①光合作用强度=干重增加总数（mg）/切取叶面积总和(dm2) ·照光时数（h）光合作用强度单位为mg干物质/dm2·h 。

②由于叶内贮存的光合产物一般为蔗糖和淀粉等，可将干物质重量乘系数1.5，即得二氧化碳同化量，单位为mg CO2/dm2·h。

2.2.4  叶绿素含量

叶绿素是植物生长发育的重要生理指标之一，它的含量与植物光合速率、营养状况等密切相关[13]。叶绿素是植物吸收光能进行光合的色素，在一定范围内，光合强度随其含量增加而加强，因此它是反映植物丰产性能的生理指标之一[12]。叶绿体色素溶液各组成成分在可见光谱中具有不同的特征吸收峰，故用分光光度计在某一特定波长下所测定的吸光度来看叶绿素的含量[14-15]。

1. 取适量丙酮溶液与无水乙醇，在通风处按照丙酮：无水乙醇=2：1混合溶液，可得到提取叶绿素的的溶液。来!自-优.尔,论:文+网www.chuibin.com

2. 在试验的豌豆幼苗中每盆取三片形状大小相似的、第三或第四片叶子，洗净擦干。再用打孔器在每片叶子对称打孔（两个），记住不要打到主叶脉。

3. 准备适量刻度试管并对其贴标签和标号。提前设定恒温箱的温度，开启后温度设定25℃。

4. ①取样：将上述取到的叶圆片，用剪刀将两片小圆片重叠剪成一毫米宽度的细丝状，放入刻度试管中。
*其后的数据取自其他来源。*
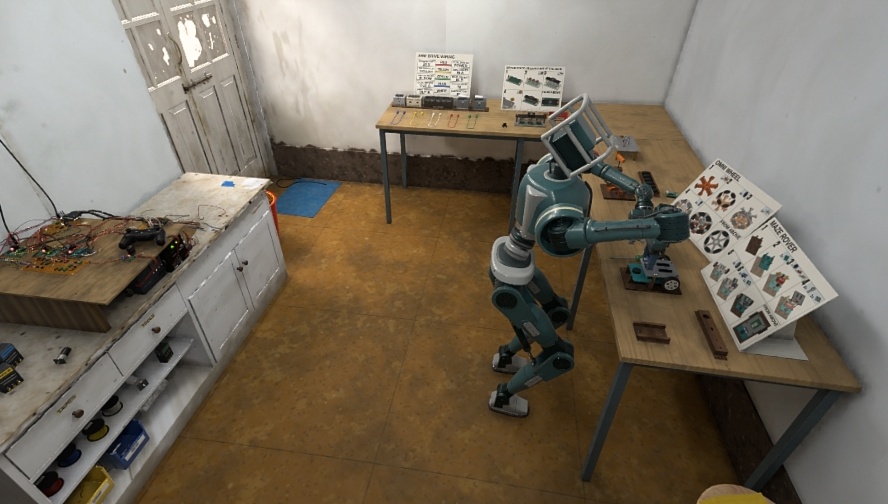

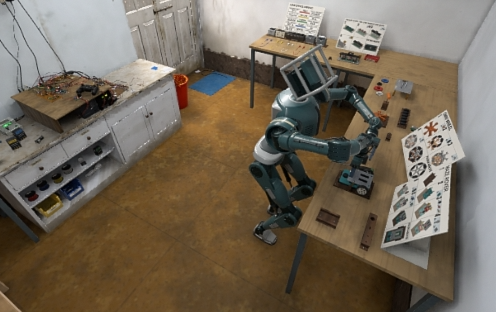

  ②浸提：在刻度试管中加入10mL混合液，将剪碎的叶片浸入其中，封管。立即将已经加过试剂的刻度试管放入避光条件的恒温箱中（25℃），直至细丝完全变白为止（过夜即可）。中间轻轻摇晃几下，可以缩短提取时间。

  ③比色：为弥补可能由于溶剂挥发带来的损失，用混合试剂重新定容至10毫升，晃匀后，将管内溶液倒入比色皿中测定叶绿体色素提取液的光吸收值。以丙酮无水乙醇混合试剂为空白，在663nm、645nm下测定光吸收值（需注意过程中的避光）。